There have been numerous comments from people doing Nano this year, that they have nothing, no words. They sit in front of the computer, and feel blank.

Well, think about this situation. It's stage fright. Relax. Your life is PACKED with a supply of material. JAMMED TO OVERFLOWING. Think about what you did today, yesterday, last week, last year, last summer, when you moved house, when you had that bout of vomiting, when you had the prang in the car, when you were booked by the police, when you got arrested, or when all this drama happened to someone you know.

Think about the times you've listened to your friends or relatives, the tall tales they've told, the parties, the lonely times, the fretting, the arguments, the differences of opinion. Think about your own house right now, that you sit in. Or think about being homeless. Whatever!

Think about your Grandparents lives. Your neighbours, what are they doing now? What do they do that bugs you every day? What job would you love to have. What is your ideal lifestyle if you had fifty million dollars tax free to work with? What are your beliefs? What do you aspire to? What have your children done or will do? What stinking rotten disasters have happened to you or someone you know?

All this is a goldmine of stuff to churn out into words, for Nano. It doesn't have to be detail perfect or even right. Who cares? You have the perfect excuse to draw on all the bull scheisse stories and dad jokes you've ever heard, all the exaggerated stuff that people talk about, the rumours, the utter rot. If you don't have that, or can't remember anything, make it up!

Writing a book is freedom = IMAGINATION NIRVANA. Suck it up like a vacuum cleaner. Spit it out through your fingers / keyboard / monitor / SAVE button.

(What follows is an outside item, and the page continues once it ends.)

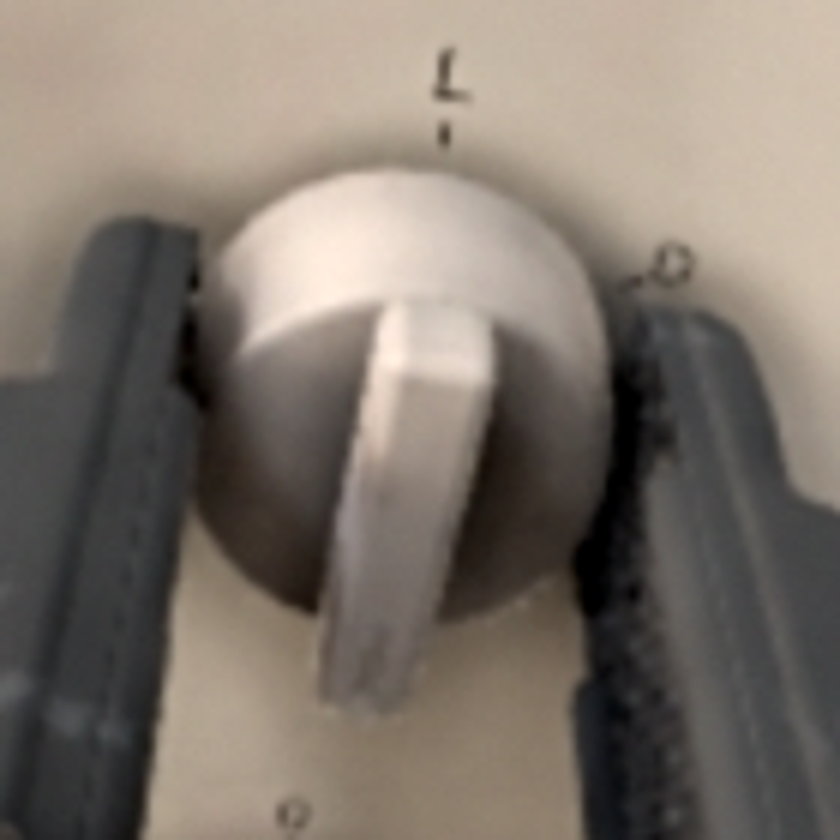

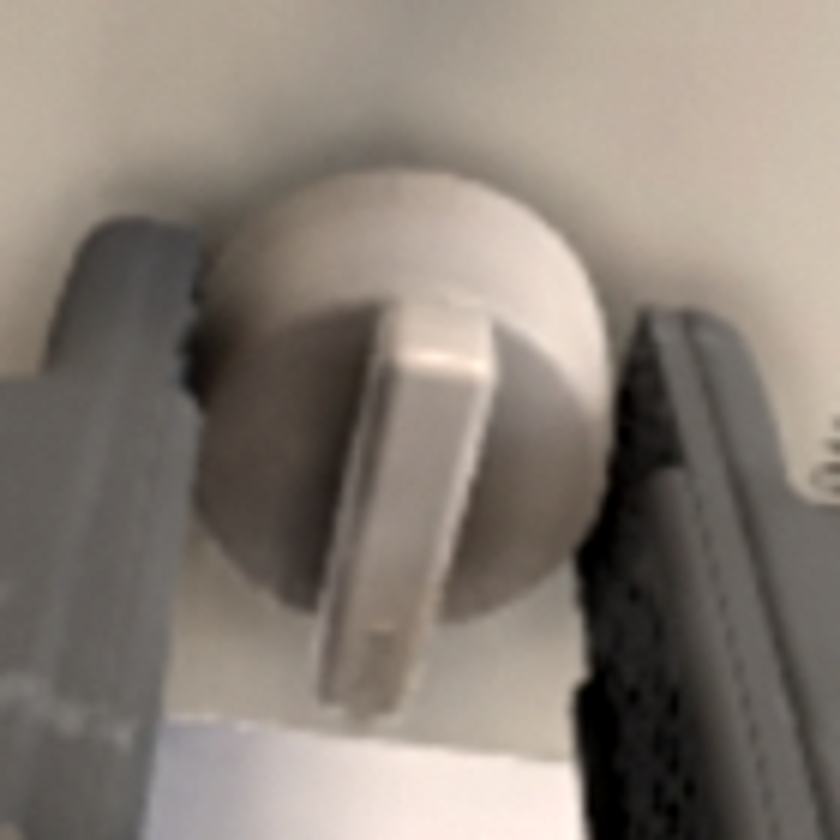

Freedom. Throw the excuses, blank mind, and rule book out the window. Write your thoughts straight into words, whatever you are thinking right now. Make it your characters thoughts. Who cares if your character is full of bull dust?

The photo at the top of this entry is an old place where we lived for 14 months until we bought our own house. This 6 bedroom 2 lounge, heritage listed residence used to belong to a doctor, we were told, and there is quite a history to it. But for me, it became a rich vein of writing ideas and material. Being opposite a primary school, and almost full cemetery, made it near to perfect for a nice juicy nightmare scene. The scene and place where a couple of my main characters lived. What a coincidence...



I'll paste here a couple of excerpts from my first novel, that demonstrate how you can use this, your own, real life experience, or SOMEONE'S experience that you know; use it as material for your story.

Think positively about this. Forget the excuses why it won't work. Write the scenes like stand alone stories, like patches, software patches that you can fiddle with, manipulate as in puzzle pieces until they form part of a whole, form the big picture, form the plot, form your up and coming best seller.

Get excited! Those snippets of everyday incidents, even an overheard conversation while you order at Macca's, is the stuff of great novels, and could potentially be $$$ in your bank account. Don't think so? Sorry but look in your local library and tell me there isn't money writing books. That's a lot of investment for there to be no money in it. Nope. That's negative thinking. Stop thinking that way. Convert all that free life stuff into words = cash one day.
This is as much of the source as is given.